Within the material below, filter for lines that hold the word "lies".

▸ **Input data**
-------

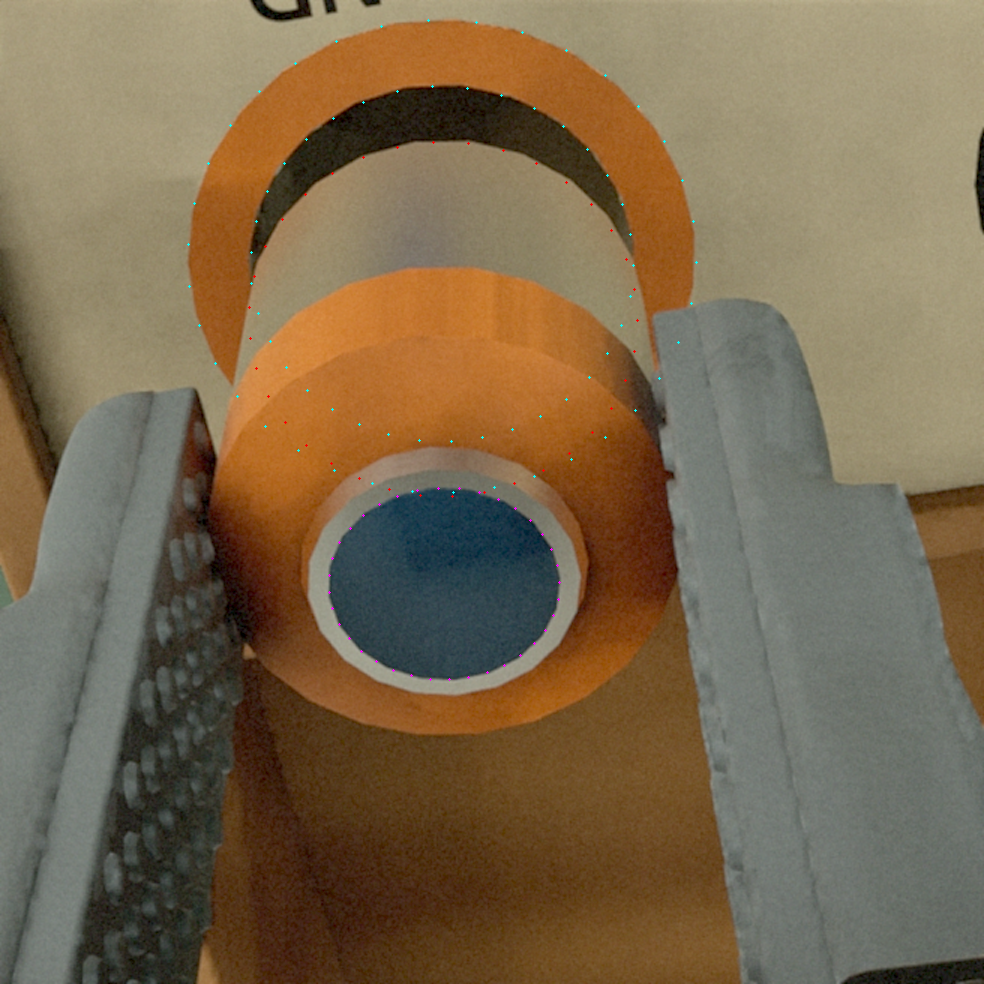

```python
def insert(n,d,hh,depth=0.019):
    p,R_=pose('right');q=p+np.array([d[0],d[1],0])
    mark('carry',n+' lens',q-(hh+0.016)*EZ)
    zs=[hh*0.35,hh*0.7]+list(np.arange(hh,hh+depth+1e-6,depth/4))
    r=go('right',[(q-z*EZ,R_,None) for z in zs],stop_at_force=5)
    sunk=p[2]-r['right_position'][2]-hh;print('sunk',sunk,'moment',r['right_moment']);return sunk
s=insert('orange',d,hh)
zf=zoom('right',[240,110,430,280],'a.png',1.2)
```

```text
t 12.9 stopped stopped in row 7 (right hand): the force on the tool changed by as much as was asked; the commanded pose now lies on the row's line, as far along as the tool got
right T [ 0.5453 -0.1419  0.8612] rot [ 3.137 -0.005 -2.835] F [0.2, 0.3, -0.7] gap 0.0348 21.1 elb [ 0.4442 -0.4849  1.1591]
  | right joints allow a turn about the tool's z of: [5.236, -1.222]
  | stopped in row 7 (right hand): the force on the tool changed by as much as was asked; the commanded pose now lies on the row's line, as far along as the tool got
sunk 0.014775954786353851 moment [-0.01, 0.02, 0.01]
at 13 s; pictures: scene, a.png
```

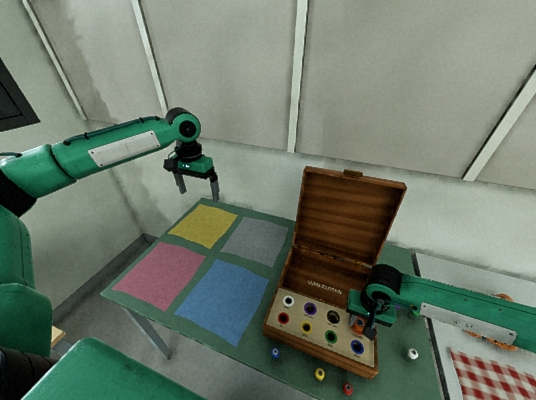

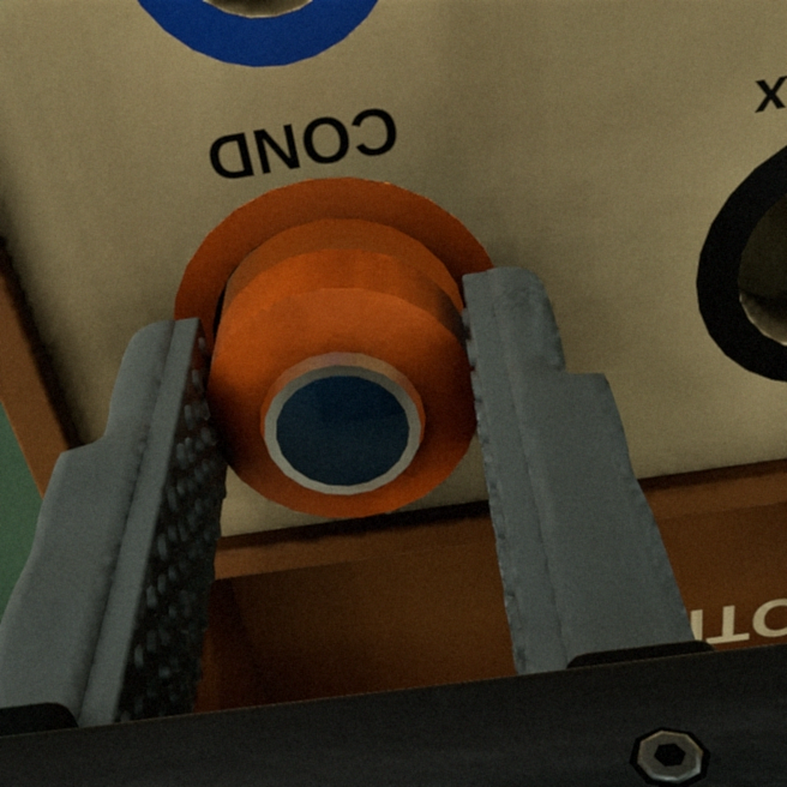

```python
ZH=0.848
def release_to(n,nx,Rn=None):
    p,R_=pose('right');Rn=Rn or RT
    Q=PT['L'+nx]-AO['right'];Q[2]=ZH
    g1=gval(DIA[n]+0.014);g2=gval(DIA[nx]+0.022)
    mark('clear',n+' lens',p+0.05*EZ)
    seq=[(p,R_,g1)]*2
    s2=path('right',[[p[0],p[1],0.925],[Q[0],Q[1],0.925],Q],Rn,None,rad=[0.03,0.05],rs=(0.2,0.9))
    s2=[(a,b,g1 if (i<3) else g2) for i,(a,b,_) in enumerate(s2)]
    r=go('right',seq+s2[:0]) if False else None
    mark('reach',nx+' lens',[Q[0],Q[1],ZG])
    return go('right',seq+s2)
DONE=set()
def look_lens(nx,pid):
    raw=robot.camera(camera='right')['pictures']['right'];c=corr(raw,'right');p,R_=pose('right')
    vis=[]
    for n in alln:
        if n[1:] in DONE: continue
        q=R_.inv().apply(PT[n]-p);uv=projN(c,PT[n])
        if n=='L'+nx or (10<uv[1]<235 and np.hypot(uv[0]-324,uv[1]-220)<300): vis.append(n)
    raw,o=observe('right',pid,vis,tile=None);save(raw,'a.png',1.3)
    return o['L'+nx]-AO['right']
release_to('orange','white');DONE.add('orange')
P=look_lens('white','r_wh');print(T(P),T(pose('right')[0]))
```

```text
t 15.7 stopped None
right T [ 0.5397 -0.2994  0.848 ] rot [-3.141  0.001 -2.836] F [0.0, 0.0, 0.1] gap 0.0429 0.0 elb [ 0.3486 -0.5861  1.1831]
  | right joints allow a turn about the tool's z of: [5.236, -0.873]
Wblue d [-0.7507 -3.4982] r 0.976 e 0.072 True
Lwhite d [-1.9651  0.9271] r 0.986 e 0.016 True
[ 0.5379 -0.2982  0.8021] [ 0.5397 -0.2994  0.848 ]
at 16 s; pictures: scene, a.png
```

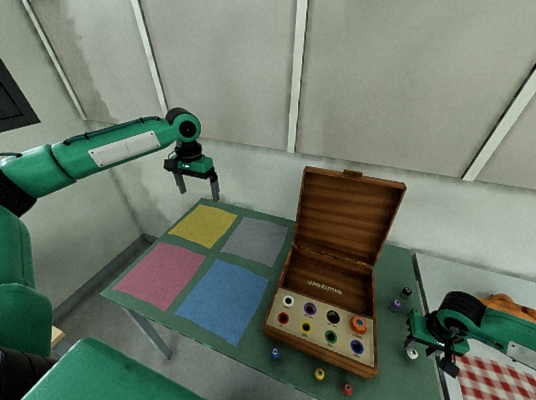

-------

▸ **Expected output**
t 12.9 stopped stopped in row 7 (right hand): the force on the tool changed by as much as was asked; the commanded pose now lies on the row's line, as far along as the tool got
  | stopped in row 7 (right hand): the force on the tool changed by as much as was asked; the commanded pose now lies on the row's line, as far along as the tool got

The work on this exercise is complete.